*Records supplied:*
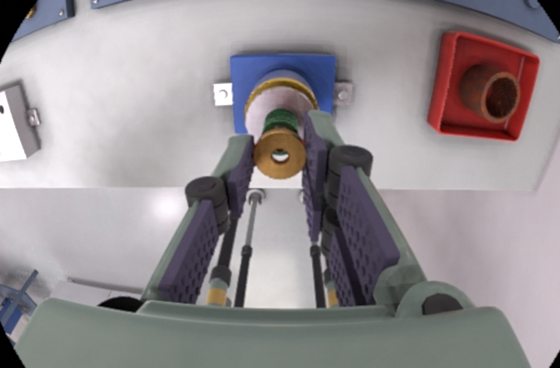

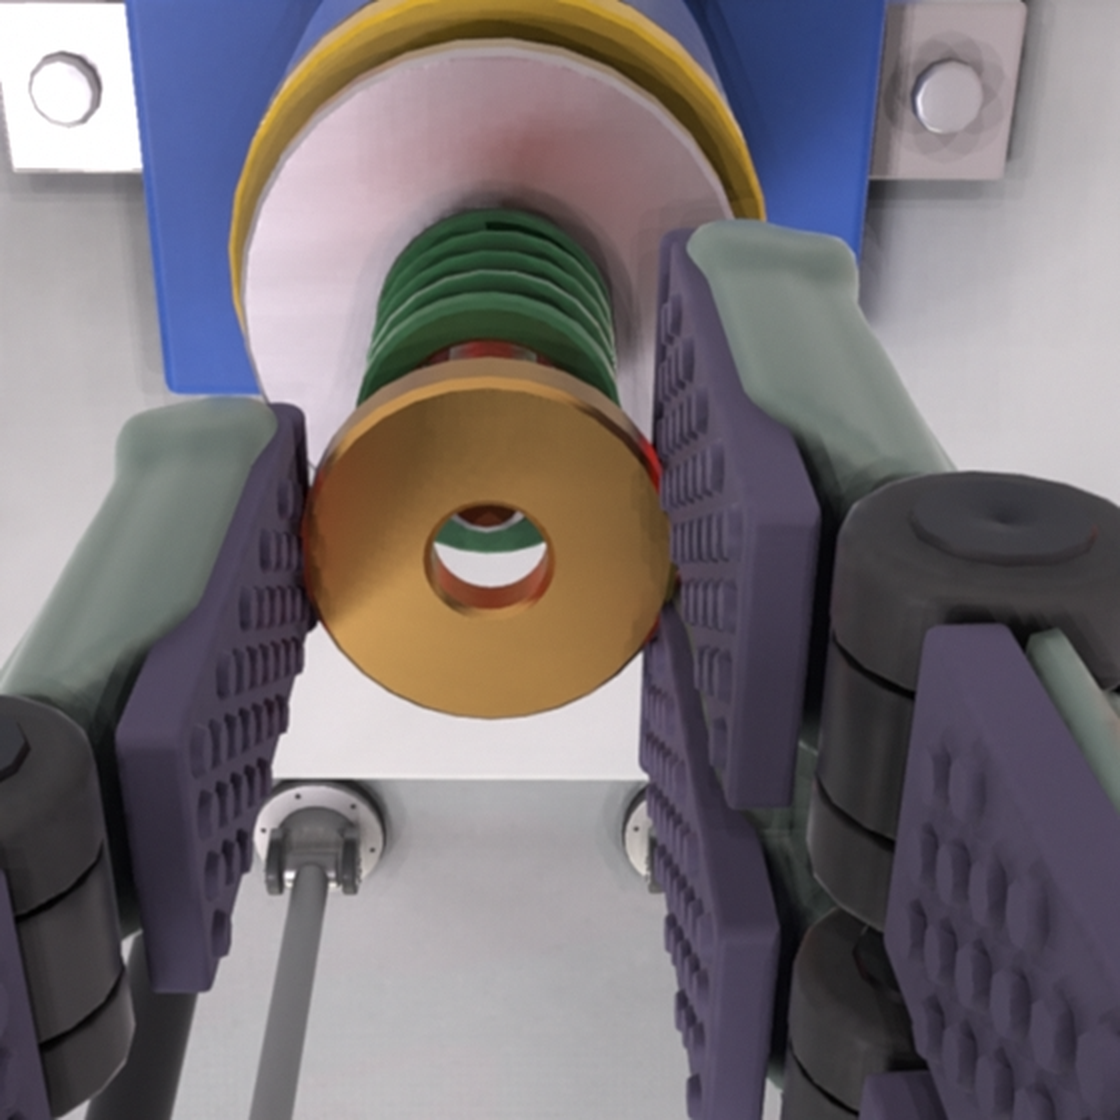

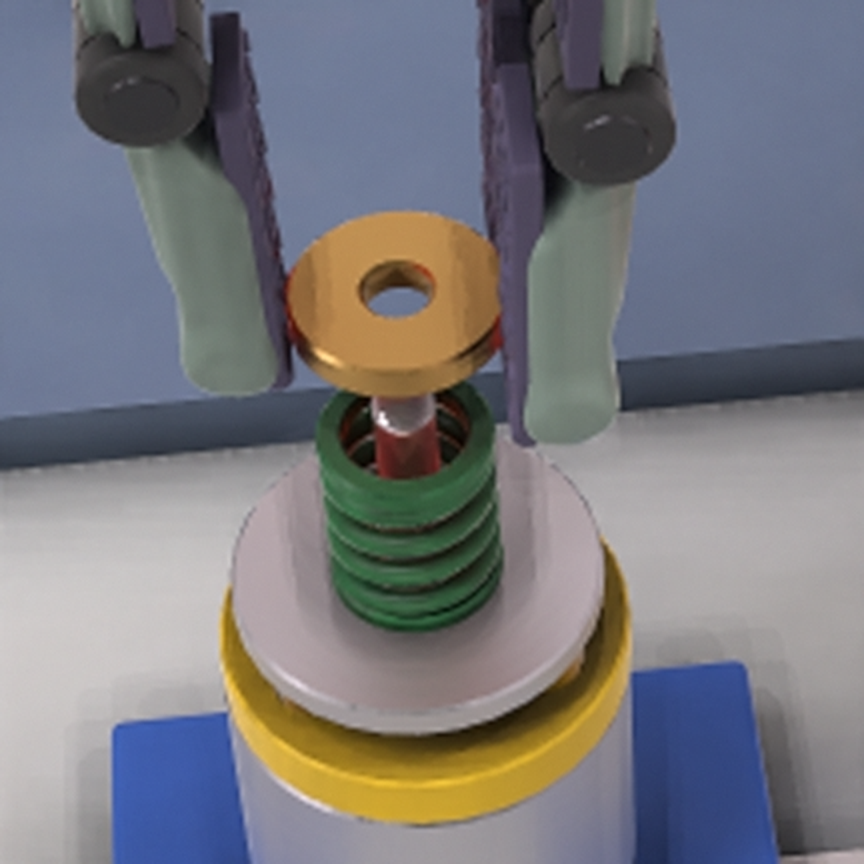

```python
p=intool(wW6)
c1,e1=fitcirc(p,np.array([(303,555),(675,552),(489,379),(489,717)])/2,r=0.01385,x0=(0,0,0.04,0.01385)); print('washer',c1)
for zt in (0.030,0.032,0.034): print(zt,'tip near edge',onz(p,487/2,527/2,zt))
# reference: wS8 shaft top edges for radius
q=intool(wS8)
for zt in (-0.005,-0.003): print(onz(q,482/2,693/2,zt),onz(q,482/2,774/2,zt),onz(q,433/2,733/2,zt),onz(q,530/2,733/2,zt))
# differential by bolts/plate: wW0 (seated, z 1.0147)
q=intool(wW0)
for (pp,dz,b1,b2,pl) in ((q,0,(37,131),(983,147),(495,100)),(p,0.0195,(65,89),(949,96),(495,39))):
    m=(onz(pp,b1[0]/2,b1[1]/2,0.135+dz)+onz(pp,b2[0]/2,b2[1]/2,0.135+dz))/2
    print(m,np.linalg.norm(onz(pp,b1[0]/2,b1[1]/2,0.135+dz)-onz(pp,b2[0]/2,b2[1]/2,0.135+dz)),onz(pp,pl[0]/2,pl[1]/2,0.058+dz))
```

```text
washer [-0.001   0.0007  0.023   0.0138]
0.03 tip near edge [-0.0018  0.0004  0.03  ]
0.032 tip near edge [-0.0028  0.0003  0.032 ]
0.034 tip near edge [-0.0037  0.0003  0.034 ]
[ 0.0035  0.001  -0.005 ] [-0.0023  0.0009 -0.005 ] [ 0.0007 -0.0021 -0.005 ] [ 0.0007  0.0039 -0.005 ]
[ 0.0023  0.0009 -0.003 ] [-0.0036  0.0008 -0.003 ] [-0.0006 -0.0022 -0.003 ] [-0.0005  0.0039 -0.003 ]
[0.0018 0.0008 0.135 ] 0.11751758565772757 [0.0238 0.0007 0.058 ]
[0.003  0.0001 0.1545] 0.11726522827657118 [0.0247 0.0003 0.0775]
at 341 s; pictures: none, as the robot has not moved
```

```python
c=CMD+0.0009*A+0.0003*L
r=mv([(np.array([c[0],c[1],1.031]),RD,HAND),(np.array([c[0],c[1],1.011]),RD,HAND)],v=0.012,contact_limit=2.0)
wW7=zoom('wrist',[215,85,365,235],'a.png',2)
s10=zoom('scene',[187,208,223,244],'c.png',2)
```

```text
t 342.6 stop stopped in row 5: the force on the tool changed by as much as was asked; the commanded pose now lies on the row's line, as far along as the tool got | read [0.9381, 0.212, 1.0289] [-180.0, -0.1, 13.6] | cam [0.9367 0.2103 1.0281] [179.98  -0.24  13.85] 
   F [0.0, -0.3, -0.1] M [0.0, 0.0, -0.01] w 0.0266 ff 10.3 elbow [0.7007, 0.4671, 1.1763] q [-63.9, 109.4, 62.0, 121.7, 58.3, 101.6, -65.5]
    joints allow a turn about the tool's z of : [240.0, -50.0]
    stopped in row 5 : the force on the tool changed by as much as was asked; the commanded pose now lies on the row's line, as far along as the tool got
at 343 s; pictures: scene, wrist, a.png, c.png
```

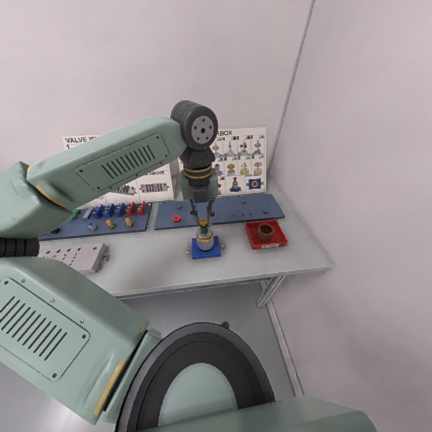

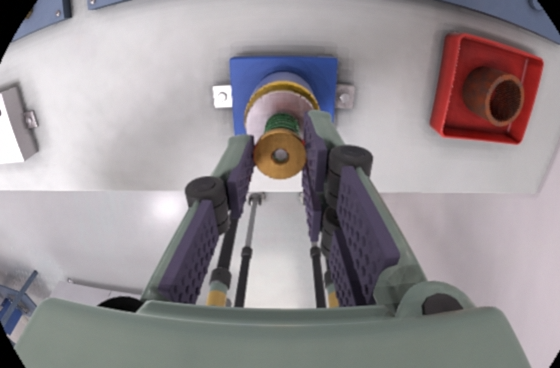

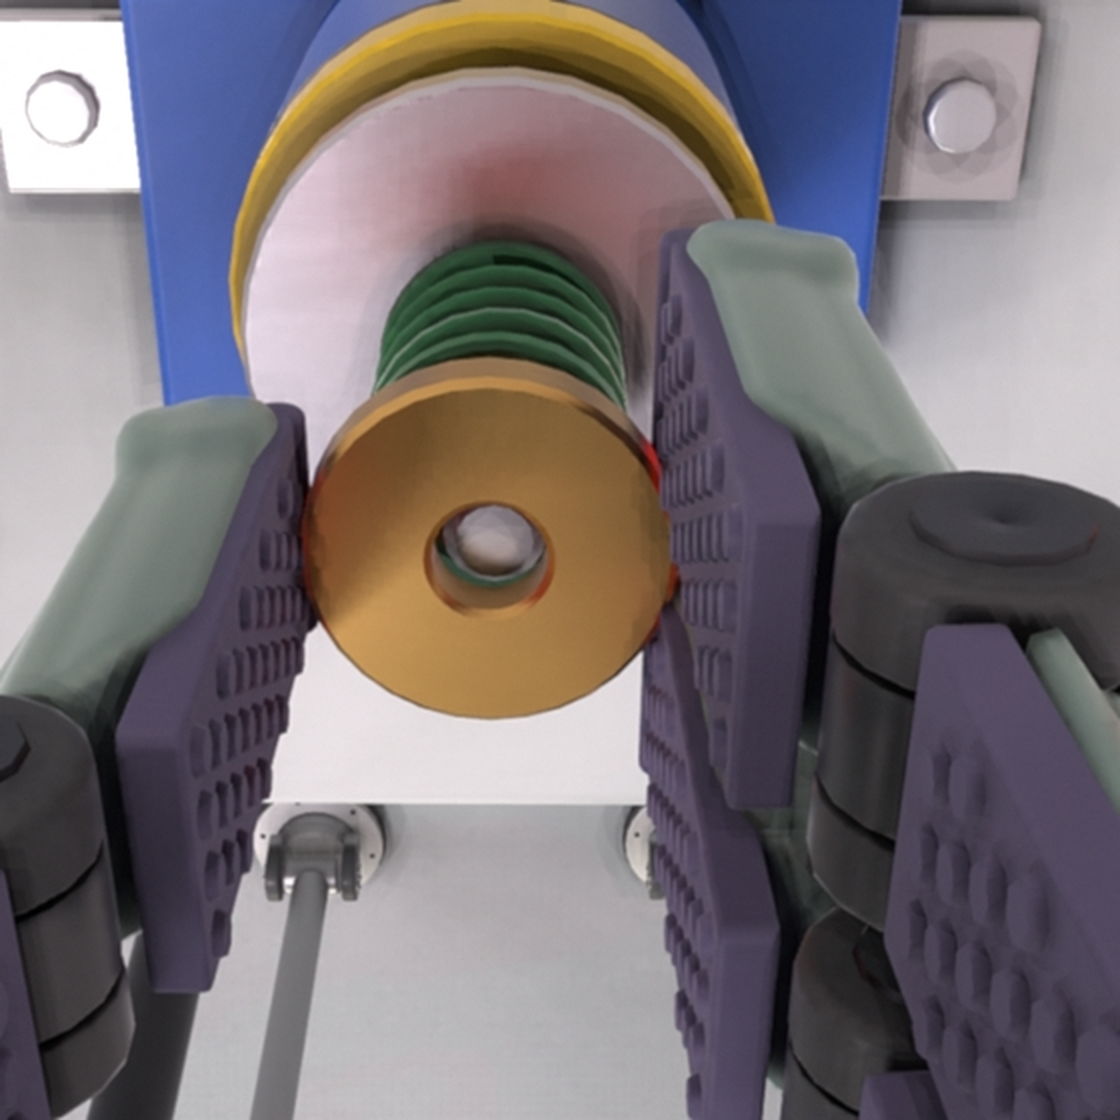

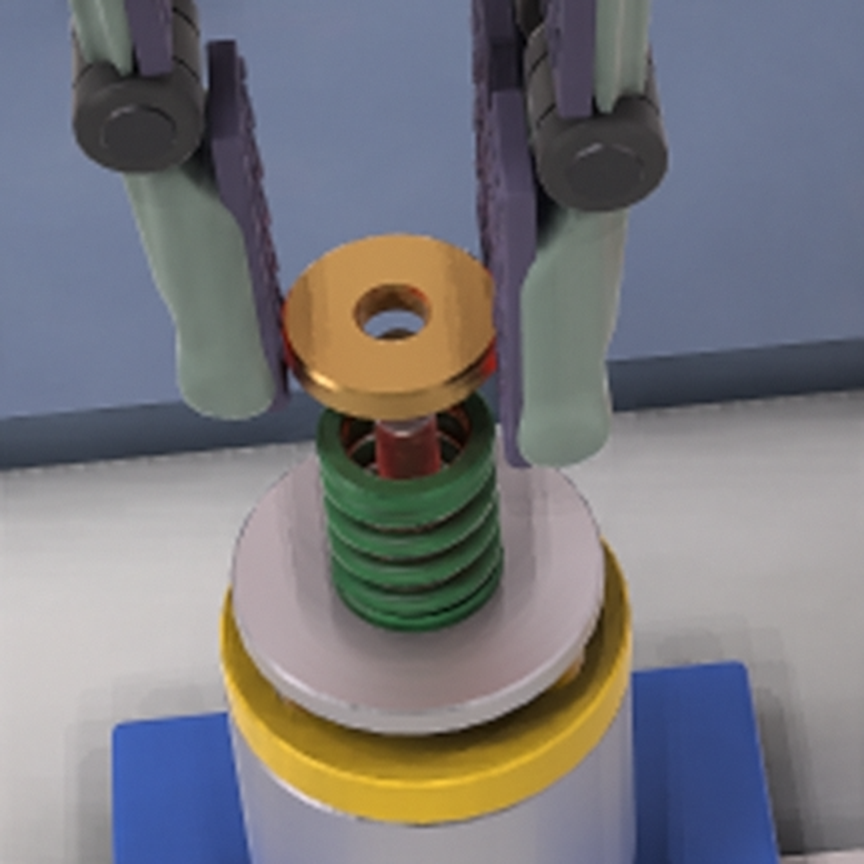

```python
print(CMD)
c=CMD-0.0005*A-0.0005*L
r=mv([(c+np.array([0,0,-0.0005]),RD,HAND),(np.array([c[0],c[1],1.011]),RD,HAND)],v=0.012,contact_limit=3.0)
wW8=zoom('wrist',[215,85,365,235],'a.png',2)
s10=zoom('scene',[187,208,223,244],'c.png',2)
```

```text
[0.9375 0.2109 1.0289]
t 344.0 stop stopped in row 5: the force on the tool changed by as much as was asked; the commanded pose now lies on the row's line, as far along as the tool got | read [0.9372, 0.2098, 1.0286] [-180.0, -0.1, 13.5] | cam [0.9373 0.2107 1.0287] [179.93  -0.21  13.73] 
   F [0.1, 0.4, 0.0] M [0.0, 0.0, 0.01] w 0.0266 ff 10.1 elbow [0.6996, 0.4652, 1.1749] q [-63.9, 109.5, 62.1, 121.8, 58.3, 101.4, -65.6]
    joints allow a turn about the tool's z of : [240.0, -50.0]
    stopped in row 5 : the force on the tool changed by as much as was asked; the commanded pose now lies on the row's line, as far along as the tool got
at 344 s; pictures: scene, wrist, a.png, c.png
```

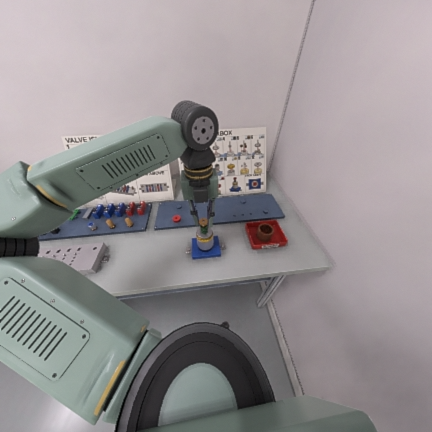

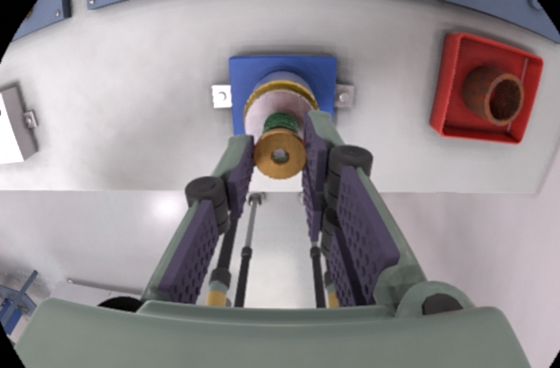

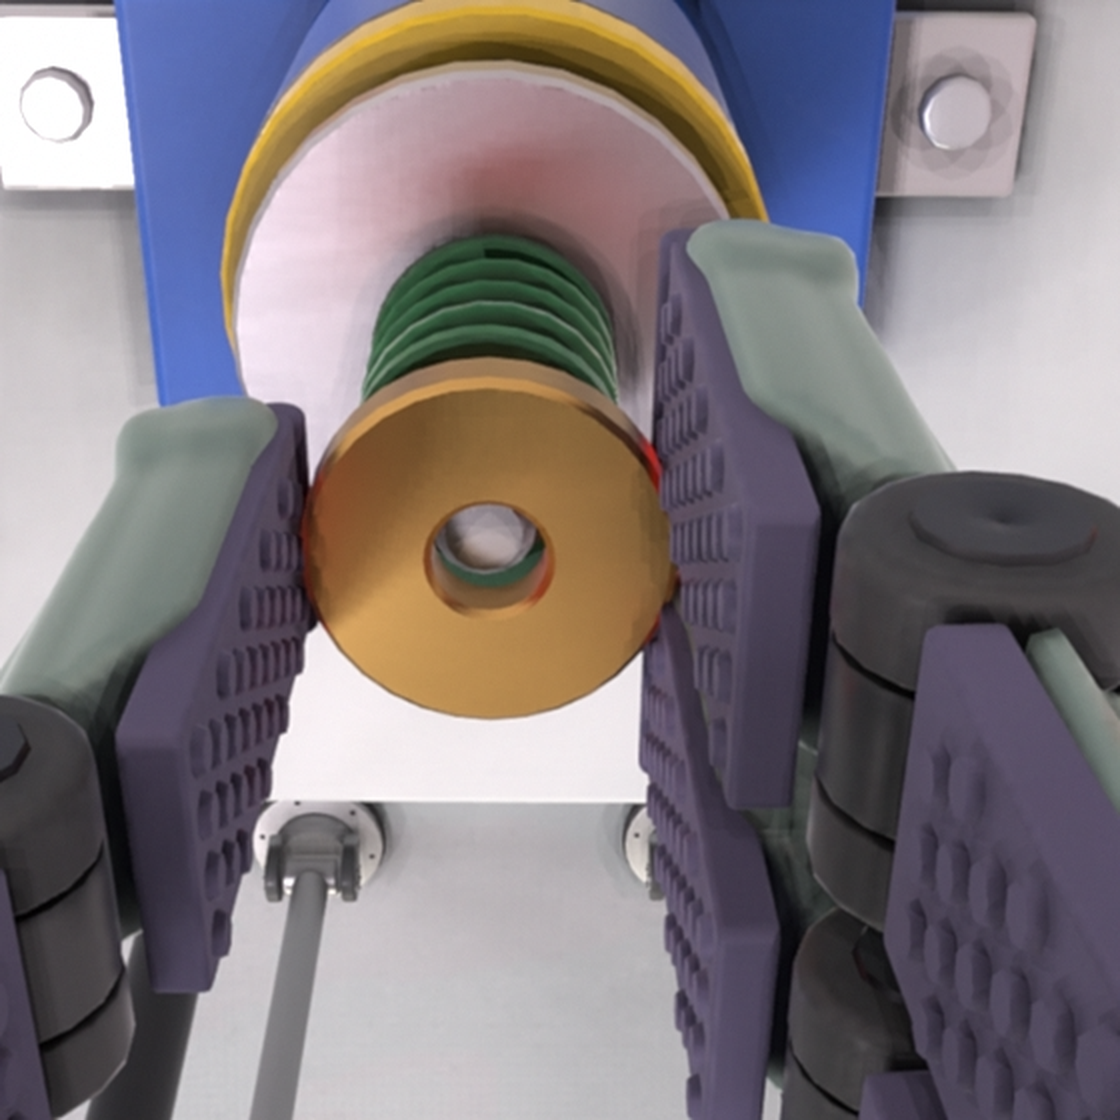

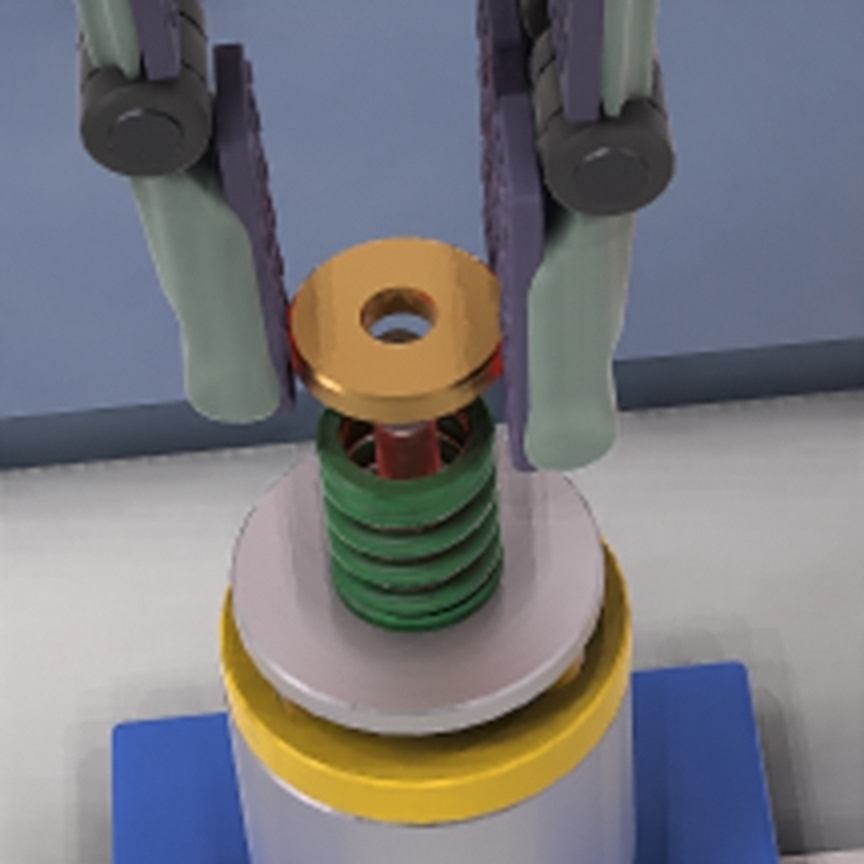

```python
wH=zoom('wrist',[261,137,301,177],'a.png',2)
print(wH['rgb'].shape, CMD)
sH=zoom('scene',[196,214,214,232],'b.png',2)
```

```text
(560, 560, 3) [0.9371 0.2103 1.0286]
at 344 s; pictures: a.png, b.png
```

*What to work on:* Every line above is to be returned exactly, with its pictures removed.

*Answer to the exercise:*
```python
p=intool(wW6)
c1,e1=fitcirc(p,np.array([(303,555),(675,552),(489,379),(489,717)])/2,r=0.01385,x0=(0,0,0.04,0.01385)); print('washer',c1)
for zt in (0.030,0.032,0.034): print(zt,'tip near edge',onz(p,487/2,527/2,zt))
# reference: wS8 shaft top edges for radius
q=intool(wS8)
for zt in (-0.005,-0.003): print(onz(q,482/2,693/2,zt),onz(q,482/2,774/2,zt),onz(q,433/2,733/2,zt),onz(q,530/2,733/2,zt))
# differential by bolts/plate: wW0 (seated, z 1.0147)
q=intool(wW0)
for (pp,dz,b1,b2,pl) in ((q,0,(37,131),(983,147),(495,100)),(p,0.0195,(65,89),(949,96),(495,39))):
    m=(onz(pp,b1[0]/2,b1[1]/2,0.135+dz)+onz(pp,b2[0]/2,b2[1]/2,0.135+dz))/2
    print(m,np.linalg.norm(onz(pp,b1[0]/2,b1[1]/2,0.135+dz)-onz(pp,b2[0]/2,b2[1]/2,0.135+dz)),onz(pp,pl[0]/2,pl[1]/2,0.058+dz))
```

```text
washer [-0.001   0.0007  0.023   0.0138]
0.03 tip near edge [-0.0018  0.0004  0.03  ]
0.032 tip near edge [-0.0028  0.0003  0.032 ]
0.034 tip near edge [-0.0037  0.0003  0.034 ]
[ 0.0035  0.001  -0.005 ] [-0.0023  0.0009 -0.005 ] [ 0.0007 -0.0021 -0.005 ] [ 0.0007  0.0039 -0.005 ]
[ 0.0023  0.0009 -0.003 ] [-0.0036  0.0008 -0.003 ] [-0.0006 -0.0022 -0.003 ] [-0.0005  0.0039 -0.003 ]
[0.0018 0.0008 0.135 ] 0.11751758565772757 [0.0238 0.0007 0.058 ]
[0.003  0.0001 0.1545] 0.11726522827657118 [0.0247 0.0003 0.0775]
at 341 s; pictures: none, as the robot has not moved
```

```python
c=CMD+0.0009*A+0.0003*L
r=mv([(np.array([c[0],c[1],1.031]),RD,HAND),(np.array([c[0],c[1],1.011]),RD,HAND)],v=0.012,contact_limit=2.0)
wW7=zoom('wrist',[215,85,365,235],'a.png',2)
s10=zoom('scene',[187,208,223,244],'c.png',2)
```

```text
t 342.6 stop stopped in row 5: the force on the tool changed by as much as was asked; the commanded pose now lies on the row's line, as far along as the tool got | read [0.9381, 0.212, 1.0289] [-180.0, -0.1, 13.6] | cam [0.9367 0.2103 1.0281] [179.98  -0.24  13.85] 
   F [0.0, -0.3, -0.1] M [0.0, 0.0, -0.01] w 0.0266 ff 10.3 elbow [0.7007, 0.4671, 1.1763] q [-63.9, 109.4, 62.0, 121.7, 58.3, 101.6, -65.5]
    joints allow a turn about the tool's z of : [240.0, -50.0]
    stopped in row 5 : the force on the tool changed by as much as was asked; the commanded pose now lies on the row's line, as far along as the tool got
at 343 s; pictures: scene, wrist, a.png, c.png
```





```python
print(CMD)
c=CMD-0.0005*A-0.0005*L
r=mv([(c+np.array([0,0,-0.0005]),RD,HAND),(np.array([c[0],c[1],1.011]),RD,HAND)],v=0.012,contact_limit=3.0)
wW8=zoom('wrist',[215,85,365,235],'a.png',2)
s10=zoom('scene',[187,208,223,244],'c.png',2)
```

```text
[0.9375 0.2109 1.0289]
t 344.0 stop stopped in row 5: the force on the tool changed by as much as was asked; the commanded pose now lies on the row's line, as far along as the tool got | read [0.9372, 0.2098, 1.0286] [-180.0, -0.1, 13.5] | cam [0.9373 0.2107 1.0287] [179.93  -0.21  13.73] 
   F [0.1, 0.4, 0.0] M [0.0, 0.0, 0.01] w 0.0266 ff 10.1 elbow [0.6996, 0.4652, 1.1749] q [-63.9, 109.5, 62.1, 121.8, 58.3, 101.4, -65.6]
    joints allow a turn about the tool's z of : [240.0, -50.0]
    stopped in row 5 : the force on the tool changed by as much as was asked; the commanded pose now lies on the row's line, as far along as the tool got
at 344 s; pictures: scene, wrist, a.png, c.png
```





```python
wH=zoom('wrist',[261,137,301,177],'a.png',2)
print(wH['rgb'].shape, CMD)
sH=zoom('scene',[196,214,214,232],'b.png',2)
```

```text
(560, 560, 3) [0.9371 0.2103 1.0286]
at 344 s; pictures: a.png, b.png
```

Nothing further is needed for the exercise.